Het schijnt dat er soms 5000 Sovjetsoldaten gelegerd waren zonder dat de bevolking het wist. Nadat de Sovjets het fort verlieten was het militaire leven van het fort ten einde. Alles wat los en vast zat werd uit de gebouwen gesloopt en naar de Sovjet-Unie afgevoerd. Zo werden er enkele duizenden wagons met ammunitie afgevoerd.
Russisch Rood
De muren van veel galerijen in het fort zijn rood. In de langste gang kleurt bij een bepaalde lichtinval het plafond groen. Daaronder valt dan een min of meer witte baan en dan het rood; het equivalent van de Hongaarse vlag. Het rood op de muren schijnt varkensbloed te bevatten, vandaar de speciale tint.
Meer dan alleen vestingen
Van de 8 vroegere vestingen zijn er drie open voor publiek. Fort Monostor in Komárom is de grootste, verder nog Fort Csillág en Fort Igmánd. Aan de overkant van de Donau, in het Slowaakse deel van Komárom, Komarno, zijn ook vestingen.

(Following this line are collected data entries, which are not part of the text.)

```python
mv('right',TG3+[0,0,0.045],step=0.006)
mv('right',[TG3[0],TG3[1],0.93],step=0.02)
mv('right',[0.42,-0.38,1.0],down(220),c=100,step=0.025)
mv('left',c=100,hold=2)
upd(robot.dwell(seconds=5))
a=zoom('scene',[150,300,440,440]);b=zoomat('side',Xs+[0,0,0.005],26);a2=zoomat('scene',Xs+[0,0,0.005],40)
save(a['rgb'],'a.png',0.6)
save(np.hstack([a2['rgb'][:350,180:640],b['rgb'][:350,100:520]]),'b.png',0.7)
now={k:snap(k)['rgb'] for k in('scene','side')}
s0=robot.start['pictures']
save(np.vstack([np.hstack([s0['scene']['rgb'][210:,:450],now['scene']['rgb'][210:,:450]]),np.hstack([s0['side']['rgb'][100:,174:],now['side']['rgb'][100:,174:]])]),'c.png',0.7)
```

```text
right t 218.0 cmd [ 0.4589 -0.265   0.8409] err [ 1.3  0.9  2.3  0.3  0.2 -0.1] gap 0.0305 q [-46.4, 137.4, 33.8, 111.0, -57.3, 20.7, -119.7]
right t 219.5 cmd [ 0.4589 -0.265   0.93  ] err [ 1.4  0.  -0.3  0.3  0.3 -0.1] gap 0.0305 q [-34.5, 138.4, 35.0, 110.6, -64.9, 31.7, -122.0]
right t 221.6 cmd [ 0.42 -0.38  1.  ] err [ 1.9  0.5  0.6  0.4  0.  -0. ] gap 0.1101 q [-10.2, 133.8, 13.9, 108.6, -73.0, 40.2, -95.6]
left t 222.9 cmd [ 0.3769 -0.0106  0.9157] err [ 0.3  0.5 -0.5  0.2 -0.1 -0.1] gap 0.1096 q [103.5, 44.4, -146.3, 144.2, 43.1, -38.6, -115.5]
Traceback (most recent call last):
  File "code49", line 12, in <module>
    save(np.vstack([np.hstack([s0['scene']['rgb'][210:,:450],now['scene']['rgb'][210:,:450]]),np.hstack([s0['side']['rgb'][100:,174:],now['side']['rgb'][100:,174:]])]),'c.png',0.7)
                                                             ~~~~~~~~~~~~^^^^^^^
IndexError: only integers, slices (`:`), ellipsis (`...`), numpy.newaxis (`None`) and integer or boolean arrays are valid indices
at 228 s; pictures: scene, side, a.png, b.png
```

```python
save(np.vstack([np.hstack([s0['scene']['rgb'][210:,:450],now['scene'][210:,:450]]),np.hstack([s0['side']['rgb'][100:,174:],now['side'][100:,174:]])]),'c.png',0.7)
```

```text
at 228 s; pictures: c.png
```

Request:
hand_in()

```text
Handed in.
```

De stad Komárom is ook geliefd vanwege haar badcultuur. Op zoek naar bijzondere ervaringen komt u snel in de 100 jaar oude manege terecht, die een perfect decor biedt voor prachtig toneelspel. Het te paard opgevoerde theater is uniek in Europa.
De geschiedenis van Komárom
Komárom ligt waar de Donau en de Waag in elkaar vloeien. Het is een van de oudste nederzettingen in het Karpatenbekken. Vroeger een strategisch punt, gezien Fort Igmánd, Fort Csillág en Fort Monostor in Komárom, tegenwoordig een gezellige grensplaats. Een bezoek aan de forten is zeker een welbestede dag op vakantie in Hongarije.
Na het uiteenvallen van Oostenrijk-Hongarije en de stichting van Tsjecho-Slowakije deelde de staatsgrens midden in de Donau de stad in tweeën. Bij onderhandelingen in Wenen op 2 november 1938 werd Komárom weer volledig Hongaars.
Op 30 maart 1945 werd Komárom weer de grens met Tsjecho-Slowakije. De inwoners met Hongaarse nationaliteit werden heftig gediscrimineerd. Zo werden ze van hun burgerrechten beroofd en gedwongen te verhuizen naar Tsjechische gebieden.
Bekende persoonlijkheden
Een bekende persoonlijkheid uit Komárom is de wereldberoemde romantische Hongaarse schrijver Mór Jókai. Hij werd in 1825 geboren in Komárom. Een ander is de componist Franz Lehár. Hij bracht zijn jeugd door in Komárom.
Een belangrijke persoonlijkheid is generaal Georg Klapka. Hij is niet in Komárom geboren. Maar met zijn heldendaden als hoofdman van het kasteel in de strijd tegen de Keizerlijke troepen en het tsaristische leger in 1849 staat hij voor altijd in de geschiedenis van de stad bijgeschreven.
Komárom heeft een rijke geschiedenis waar veel mensen bij betrokken zijn. U ziet er meer van in het Donau Museum, in het Zichy paleis en in de Lehár- en Jókai tentoonstellingen.
Vanaf Komárom maakt u een prachtige boottocht langs en door de Donauknie. Eventueel helemaal tot aan de Parel van de Karpaten, Boedapest.